Contoh pengolahan secara anaerobik antara lain : lagun anaerobik, digester dan filter anaerobik. Bioremediasi Bioremediasi merupakan penggunaan mikroorganisme untuk mengurangi polutan di lingkungan. Saat bioremediasi terjadi, enzim-enzim yang diproduksi oleh mikroorganisme memodifikasi polutan beracun dengan mengubah struktur kimia polutan tersebut, sebuah peristiwa yang disebut biotransformasi. Pada banyak kasus, biotransformasi berujung pada biodegradasi, dimana polutan beracun terdegradasi, strukturnya menjadi tidak kompleks, dan akhirnya menjadi metabolit yang tidak berbahaya dan tidak beracun. Sejak tahun 1900an, orang-orang sudah menggunakan mikroorganisme untuk mengolah air pada saluran air. Saat ini, bioremediasi telah berkembang pada perawatan limbah buangan yang berbahaya (senyawa-senyawa kimia yang sulit untuk didegradasi), yang biasanya dihubungkan dengan kegiatan industri. Yang termasuk dalam polutan-polutan ini antara lain logam-logam berat, petroleum hidrokarbon, dan senyawa-senyawa organik terhalogenasi seperti pestisida, herbisida, dan lain-lain. Banyak aplikasi-aplikasi baru menggunakan mikroorganisme untuk mengurangi polutan yang sedang diujicobakan. Bidang bioremediasi saat ini telah didukung oleh pengetahuan yang lebih baik mengenai bagaimana polutan dapat didegradasi oleh mikroorganisme, identifikasi jenis-jenis mikroba yang baru dan bermanfaat, dan kemampuan untuk meningkatkan bioremediasi melalui teknologi genetik. Teknologi genetik molekular sangat

penting untuk mengidentifikasi gen-gen yang mengkode enzim yang terkait pada bioremediasi. Karakterisasi dari gen-gen yang bersangkutan dapat meningkatkan pemahaman kita tentang bagaimana mikroba-mikroba memodifikasi polutan beracun menjadi tidak berbahaya. Strain atau jenis mikroba rekombinan yang diciptakan di laboratorium dapat lebih efisien dalam mengurangi polutan. Mikroorganisme rekombinan yang diciptakan dan pertama kali dipatenkan adalah bakteri "pemakan minyak". Bakteri ini dapat mengoksidasi senyawa hidrokarbon yang umumnya ditemukan pada minyak bumi. Bakteri tersebut tumbuh lebih cepat jika dibandingkan bakteribakteri jenis lain yang alami atau bukan yang diciptakan di laboratorium yang telah diujicobakan. Akan tetapi, penemuan tersebut belum berhasil

dikomersialkan karena strain rekombinan ini hanya dapat mengurai komponen berbahaya dengan jumlah yang terbatas. Strain inipun belum mampu untuk mendegradasi komponen-komponen molekular yang lebih berat yang cenderung bertahan di lingkungan.

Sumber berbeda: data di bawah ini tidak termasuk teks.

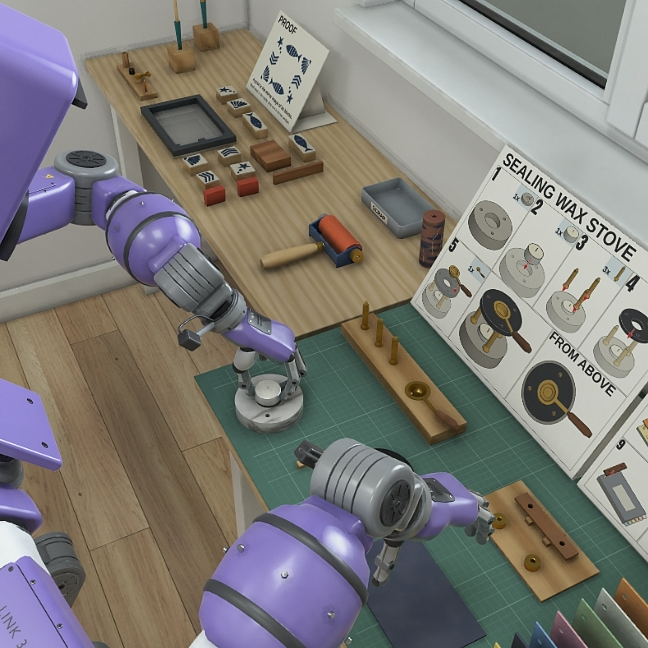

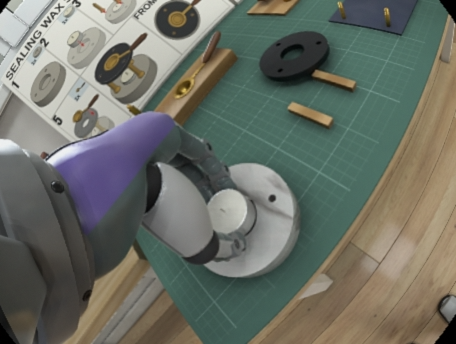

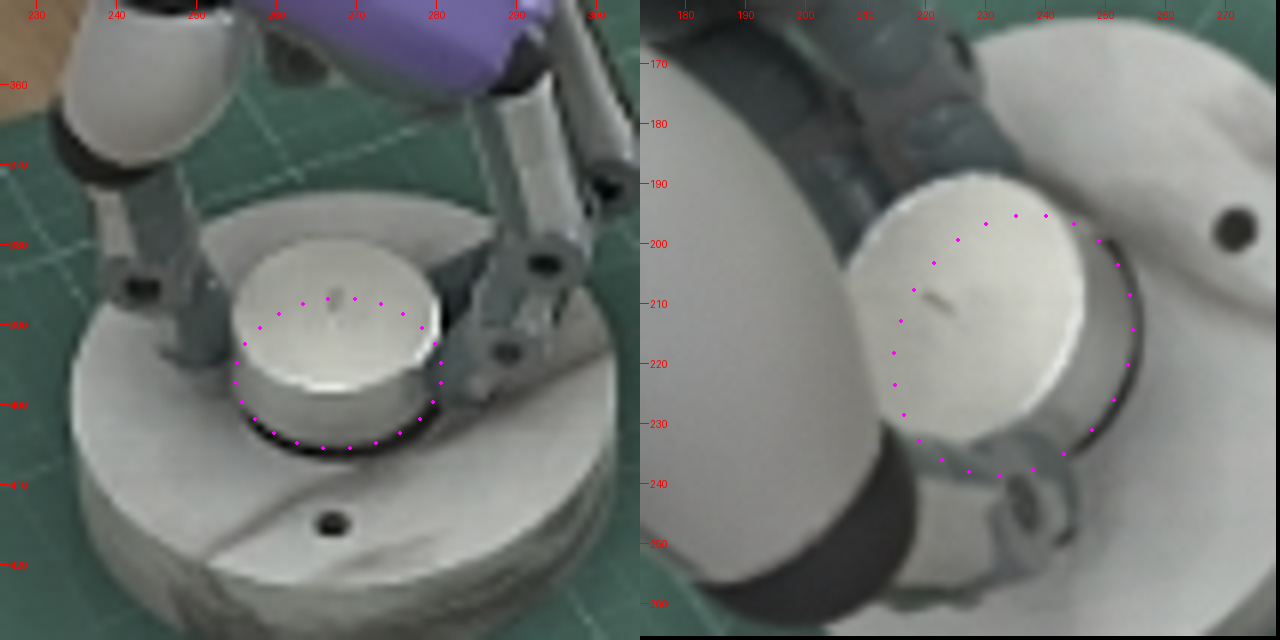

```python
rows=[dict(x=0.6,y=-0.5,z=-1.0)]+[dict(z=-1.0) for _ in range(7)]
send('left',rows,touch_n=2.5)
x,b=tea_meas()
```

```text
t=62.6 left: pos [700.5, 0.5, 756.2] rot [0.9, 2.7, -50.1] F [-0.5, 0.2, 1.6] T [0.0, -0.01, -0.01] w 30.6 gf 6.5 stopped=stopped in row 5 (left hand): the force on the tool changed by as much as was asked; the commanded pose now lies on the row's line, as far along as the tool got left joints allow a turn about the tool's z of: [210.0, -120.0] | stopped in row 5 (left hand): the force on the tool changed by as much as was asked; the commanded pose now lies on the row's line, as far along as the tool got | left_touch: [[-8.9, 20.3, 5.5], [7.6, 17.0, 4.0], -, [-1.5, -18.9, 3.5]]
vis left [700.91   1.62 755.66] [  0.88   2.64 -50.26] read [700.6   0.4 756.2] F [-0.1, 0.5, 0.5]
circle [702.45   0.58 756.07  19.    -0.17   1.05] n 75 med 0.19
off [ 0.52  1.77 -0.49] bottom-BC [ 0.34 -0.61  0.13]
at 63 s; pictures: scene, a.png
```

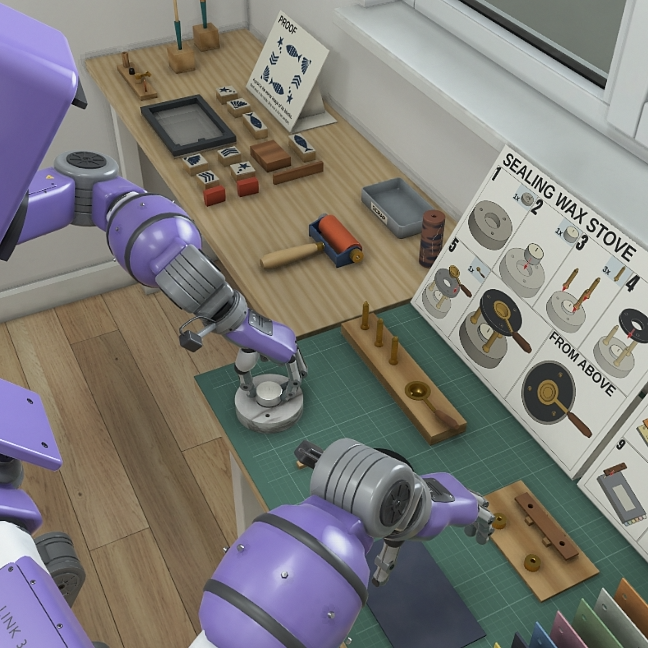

2. Intisari jurnal Judul jurnal: POTENSI Melanotus Sp. DALAM MENDEGRADASI LIGNIN Penelitian ini dilakukan sebagai studi awal untuk mengetahui potensi Melanotus sp. dalam mendegradasi lignin dan enzim yang berperan di dalamnya. Diharapkan dari penelitian ini dapat memberikan informasi mengenai

kemungkinan kemampuan sintesis enzim dari isolat jamur tersebut. Dalam penelitian ini digunakan sepuluh isolat jamur yang berasal dari batang kayu kelapa sawit , perkebunan kelapa sawit di Medan. Media yang digunakan untuk kultivasi Melanotus sp adalah Malt Extract Agar (Oxoid), sedangkan untuk

pengujian aktivitas ligninase digunakan media ligninase dengan komposisi sebagai berikut: KH2PO4 (0,60 g) ; MgS04.7H20 (0,50 g) ; K2HPO4 (0,40 g) ; (NH4)2 tartrate (0,22 g); Sorbose (40,00 g) ; Poly R-478 dye (Sigma) (0,20 g); Agar (Oxoid No.3) (15,00 g); larutan stok mineral !0,00 ml dan ditambahkan aquadest sampai dengan 1000 ml. pH media diatur sampai dengan 4,5 dengan menambahkan HC1. Hasil pengujian pertumbuhan sepuluh isolat jamur pada media ligninase, terlihat bahwa dari semua isolat jamur yang diuji, salah satu jamur diantaranya, yaitu Melanotus sp. mampu membentuk zona bening ("clearing zone") pada media tumbuh. Munculnya zona bening ini menunjukkan bahwa jamur tersebut mampu mendegradasi lignin.